彼の行動は、至誠と愛情と情熱に貫かれていました。
それがインドの民衆の心を揺り動かしたのです。
インドの独立といえば、日本では最大の功績者はガンジーであるといわれています。
たしかにガンジーの非暴力運動も効果をあげたのは事実です。
しかし人間というものは、単に非暴力や不服従といった哲学や道理だけでは、国民的決起行動という命がけの集団的行動に至ることはありません。
そもそも約300年間もの長きにわたり、インドは英国の支配を受けていたのです。
300年の間、インドの人々は英国人の下で去勢された家畜のように生きるしかなかった。
誤解をおそれずにいうなら、去勢された家畜が非暴力を謳ったとしても、施政者にとっては怖くもなんともないし、飼い主に対する強力な抵抗運動を支える力にはなりません。
まして、永い年月にわたる支配=被支配の構図の中には、様々な利権構造もあるし、確立された社会制度もある。

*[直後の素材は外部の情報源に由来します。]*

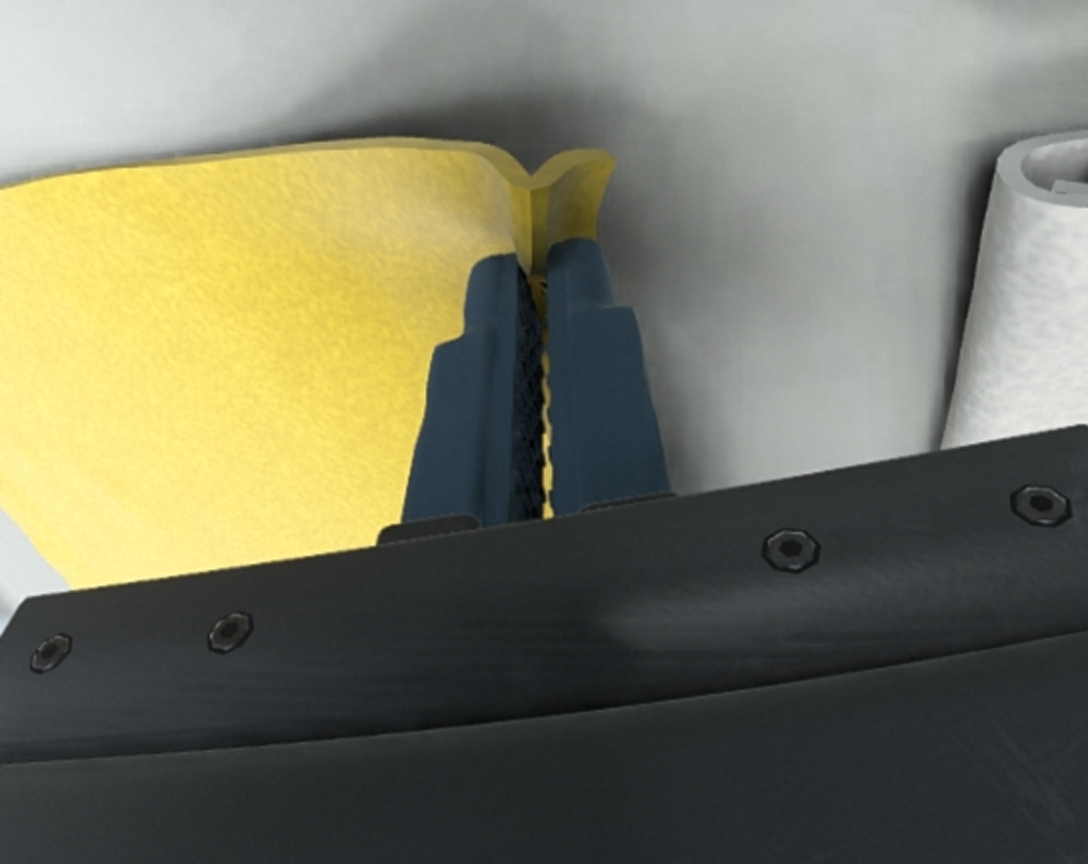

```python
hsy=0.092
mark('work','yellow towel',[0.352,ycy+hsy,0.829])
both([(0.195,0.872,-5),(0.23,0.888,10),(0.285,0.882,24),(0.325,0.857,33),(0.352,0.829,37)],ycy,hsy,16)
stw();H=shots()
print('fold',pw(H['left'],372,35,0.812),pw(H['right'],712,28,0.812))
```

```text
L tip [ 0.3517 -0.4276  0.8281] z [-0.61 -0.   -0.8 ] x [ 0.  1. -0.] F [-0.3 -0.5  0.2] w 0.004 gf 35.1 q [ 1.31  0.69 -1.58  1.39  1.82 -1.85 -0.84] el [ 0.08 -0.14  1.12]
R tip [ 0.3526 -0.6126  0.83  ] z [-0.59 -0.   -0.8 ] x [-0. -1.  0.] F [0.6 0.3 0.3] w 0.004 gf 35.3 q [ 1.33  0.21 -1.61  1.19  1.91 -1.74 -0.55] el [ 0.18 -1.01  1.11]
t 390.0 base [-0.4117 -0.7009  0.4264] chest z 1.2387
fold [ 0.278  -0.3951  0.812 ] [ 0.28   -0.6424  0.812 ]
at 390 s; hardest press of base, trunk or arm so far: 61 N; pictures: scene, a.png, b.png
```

それらを超えて、人々が命がけの独立運動に動いた背景には、ガンジーの哲学と闘争だけでなく、民衆の運動の起爆剤となる事柄が必要だったのではないでしょうか。
そしてインドにおいて、その起爆剤となったもの・・・それは間違いなく藤原中佐が構築した「インド国民軍」であったといわれています。
インド国民軍(Indian National Army、略号:INA)というのは、大東亜戦争の中で、日本の支援の元に構築されたインド解放のための革命軍です。

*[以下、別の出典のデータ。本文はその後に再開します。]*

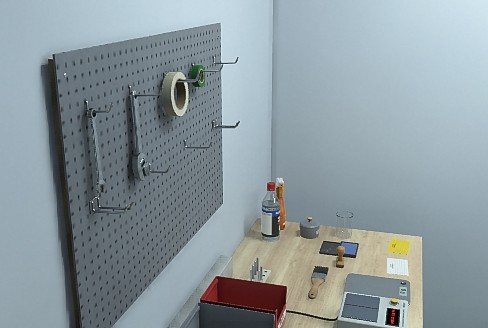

インド国民軍は、リーダーにチャンドラ・ボーズを仰ぎ、その総兵力は最盛期には、45000人にも達しています。
インド国民軍は、「自由インド」「インド解放」をスローガンにして「自由インド仮政府」を樹立し、昭和18(1943)年10月には、米英に宣戦布告を行っています。
そして日本軍とインド国民軍が呼応して行った作戦が、昭和19(1944)年3月から6月まで行われた「インパール作戦」です。
インド北東部アッサム地方に位置し、ビルマから近いインパールでの軍事作戦には、92000名の兵力が動員されました。その中には約6000名のインド国民軍が参加しています。
これに対し英国軍は、約15万人の兵力を投下。重火器装備をそろえ、日本軍の進出限界点(攻撃の限界点)であるインパール平原で一気に反攻し、これをせん滅する作戦を固めます。
すでに大東亜戦争の末期です。
英国軍の豊富な火力に対し、日本軍にはろくな装備がない。
しかも補給路を完全に遮断されたてしまいます。
糧食の補給もなく、銃弾さえも乏しい中で、日本はインド国民軍兵士とともに、三か月もの長きにわたって、死地を戦い続けます。
そして大敗した。
日本軍の犠牲者は、戦死38,000名、戦病40,000以上です。
インド国民軍兵士は、なんとかチンドウィン河まで帰還できた者が2600名。そのうち即時入院を要する傷病者が2000名。その後戦死400名。餓死および戦病死1500名です。
インパール作戦は完全な失敗作戦だったとよく言われます。
インパール作戦といえば、牟田口中将が馬鹿だった、無策だった等々、いろいろな書きものを見ると、ボロクソに書かれています。なかにはインパール作戦は、作戦目的すらなく単に牟田口中将が功をはやっただけ、意味のない作戦だったなどと、しかめつらしく解説しているものもあります。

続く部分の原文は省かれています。